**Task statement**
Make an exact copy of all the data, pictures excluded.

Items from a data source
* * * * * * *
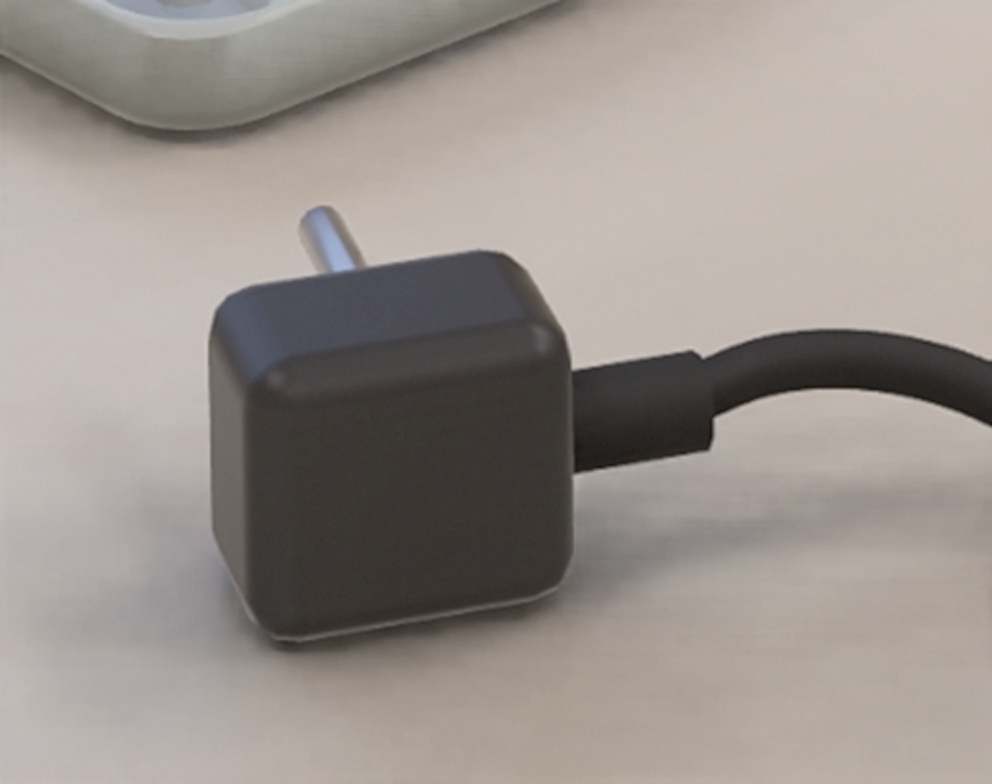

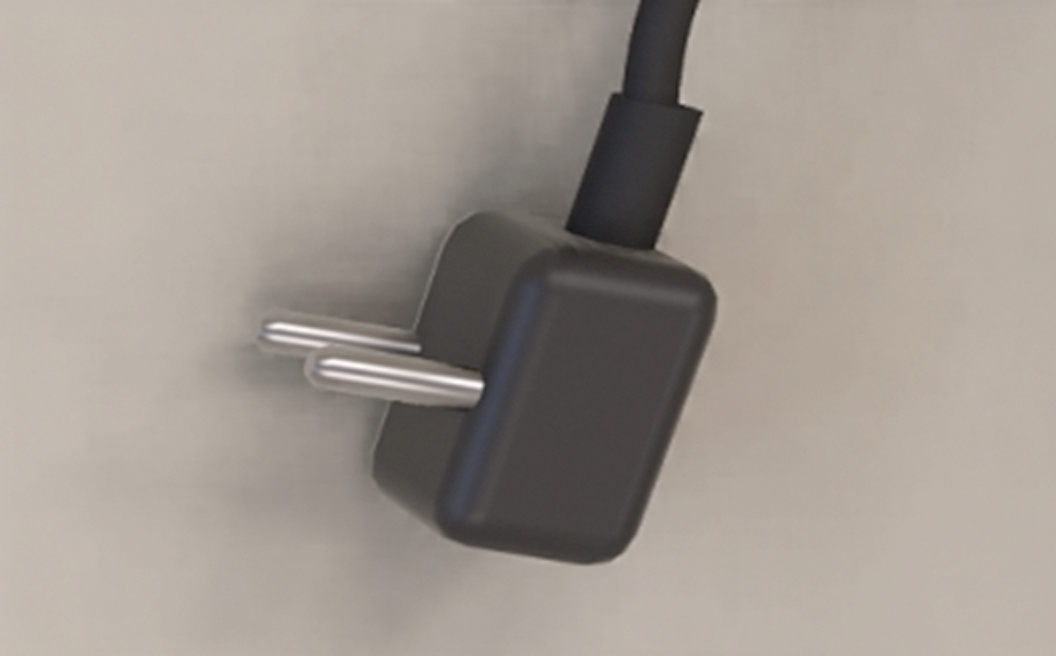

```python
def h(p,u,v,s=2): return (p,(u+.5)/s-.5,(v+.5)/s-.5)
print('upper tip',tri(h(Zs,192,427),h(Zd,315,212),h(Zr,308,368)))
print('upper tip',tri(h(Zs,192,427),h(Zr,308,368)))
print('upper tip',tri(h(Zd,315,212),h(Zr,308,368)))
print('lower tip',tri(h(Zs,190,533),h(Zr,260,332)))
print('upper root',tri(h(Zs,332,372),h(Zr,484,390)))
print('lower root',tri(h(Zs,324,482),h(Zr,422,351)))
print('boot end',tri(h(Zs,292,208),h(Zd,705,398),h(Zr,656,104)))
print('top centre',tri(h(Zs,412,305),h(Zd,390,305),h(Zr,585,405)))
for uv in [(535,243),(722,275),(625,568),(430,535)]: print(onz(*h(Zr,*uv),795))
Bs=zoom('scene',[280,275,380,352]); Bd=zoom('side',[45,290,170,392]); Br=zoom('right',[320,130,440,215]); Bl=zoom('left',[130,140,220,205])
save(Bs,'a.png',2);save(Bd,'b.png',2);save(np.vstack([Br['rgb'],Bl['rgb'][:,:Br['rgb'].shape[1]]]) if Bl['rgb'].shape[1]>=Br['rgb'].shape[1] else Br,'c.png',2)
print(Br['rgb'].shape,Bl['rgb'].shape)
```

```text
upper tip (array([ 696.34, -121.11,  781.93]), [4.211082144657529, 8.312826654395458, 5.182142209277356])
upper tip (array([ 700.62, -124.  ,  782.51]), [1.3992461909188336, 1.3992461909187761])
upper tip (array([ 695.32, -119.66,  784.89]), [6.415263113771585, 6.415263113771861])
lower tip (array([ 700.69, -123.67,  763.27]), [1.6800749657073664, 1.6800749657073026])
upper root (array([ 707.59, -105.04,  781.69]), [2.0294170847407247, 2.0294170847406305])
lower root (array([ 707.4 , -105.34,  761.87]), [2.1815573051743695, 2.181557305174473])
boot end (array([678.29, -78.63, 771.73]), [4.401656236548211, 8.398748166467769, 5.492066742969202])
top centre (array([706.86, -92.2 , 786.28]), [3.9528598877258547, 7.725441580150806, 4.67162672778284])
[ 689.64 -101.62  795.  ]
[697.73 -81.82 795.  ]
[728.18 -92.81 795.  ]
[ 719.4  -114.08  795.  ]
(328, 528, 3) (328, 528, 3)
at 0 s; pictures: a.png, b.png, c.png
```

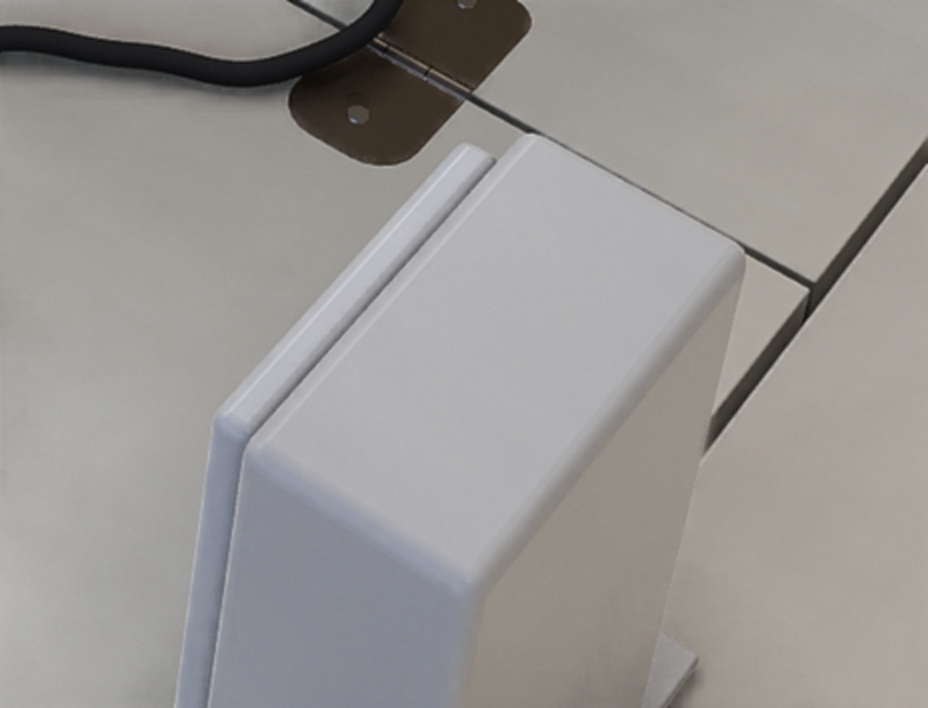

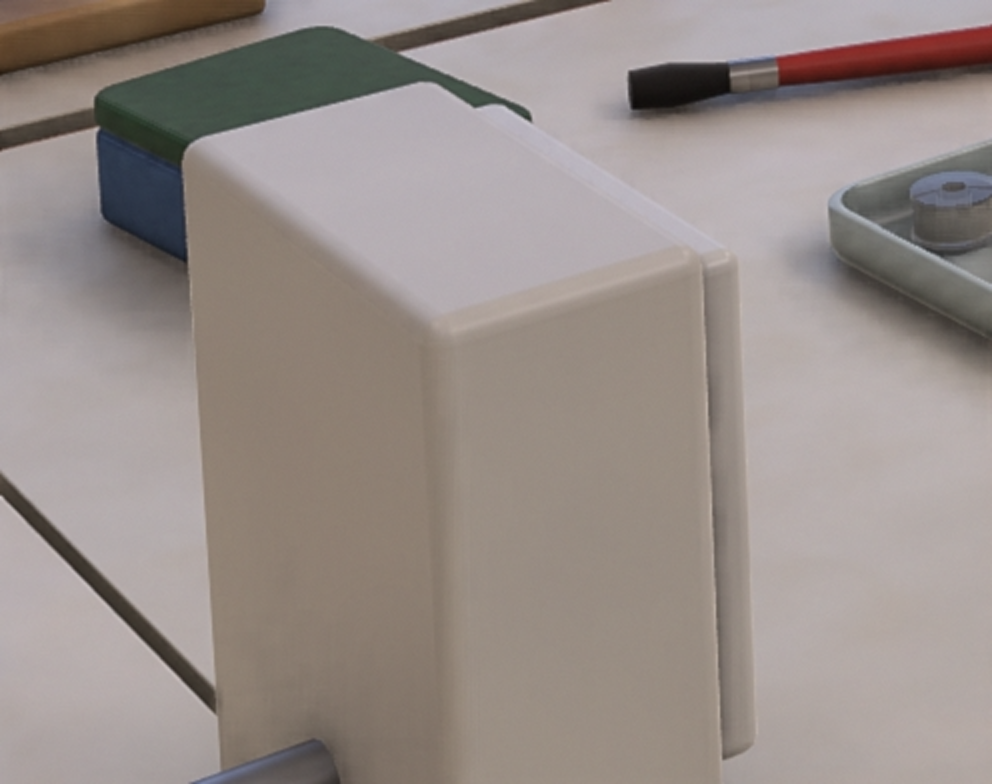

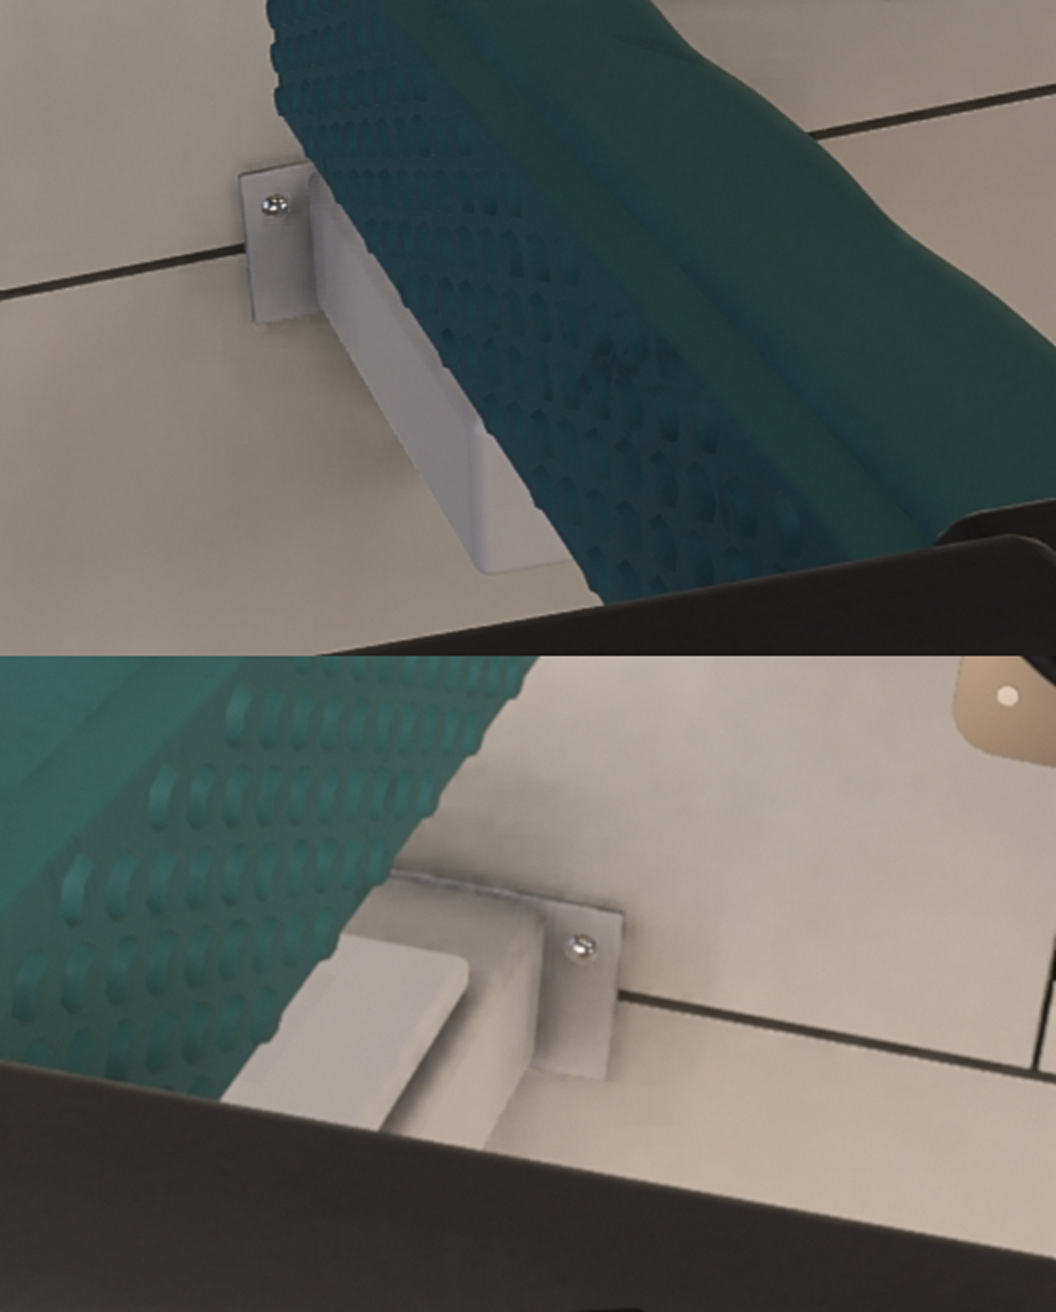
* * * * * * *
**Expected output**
```python
def h(p,u,v,s=2): return (p,(u+.5)/s-.5,(v+.5)/s-.5)
print('upper tip',tri(h(Zs,192,427),h(Zd,315,212),h(Zr,308,368)))
print('upper tip',tri(h(Zs,192,427),h(Zr,308,368)))
print('upper tip',tri(h(Zd,315,212),h(Zr,308,368)))
print('lower tip',tri(h(Zs,190,533),h(Zr,260,332)))
print('upper root',tri(h(Zs,332,372),h(Zr,484,390)))
print('lower root',tri(h(Zs,324,482),h(Zr,422,351)))
print('boot end',tri(h(Zs,292,208),h(Zd,705,398),h(Zr,656,104)))
print('top centre',tri(h(Zs,412,305),h(Zd,390,305),h(Zr,585,405)))
for uv in [(535,243),(722,275),(625,568),(430,535)]: print(onz(*h(Zr,*uv),795))
Bs=zoom('scene',[280,275,380,352]); Bd=zoom('side',[45,290,170,392]); Br=zoom('right',[320,130,440,215]); Bl=zoom('left',[130,140,220,205])
save(Bs,'a.png',2);save(Bd,'b.png',2);save(np.vstack([Br['rgb'],Bl['rgb'][:,:Br['rgb'].shape[1]]]) if Bl['rgb'].shape[1]>=Br['rgb'].shape[1] else Br,'c.png',2)
print(Br['rgb'].shape,Bl['rgb'].shape)
```

```text
upper tip (array([ 696.34, -121.11,  781.93]), [4.211082144657529, 8.312826654395458, 5.182142209277356])
upper tip (array([ 700.62, -124.  ,  782.51]), [1.3992461909188336, 1.3992461909187761])
upper tip (array([ 695.32, -119.66,  784.89]), [6.415263113771585, 6.415263113771861])
lower tip (array([ 700.69, -123.67,  763.27]), [1.6800749657073664, 1.6800749657073026])
upper root (array([ 707.59, -105.04,  781.69]), [2.0294170847407247, 2.0294170847406305])
lower root (array([ 707.4 , -105.34,  761.87]), [2.1815573051743695, 2.181557305174473])
boot end (array([678.29, -78.63, 771.73]), [4.401656236548211, 8.398748166467769, 5.492066742969202])
top centre (array([706.86, -92.2 , 786.28]), [3.9528598877258547, 7.725441580150806, 4.67162672778284])
[ 689.64 -101.62  795.  ]
[697.73 -81.82 795.  ]
[728.18 -92.81 795.  ]
[ 719.4  -114.08  795.  ]
(328, 528, 3) (328, 528, 3)
at 0 s; pictures: a.png, b.png, c.png
```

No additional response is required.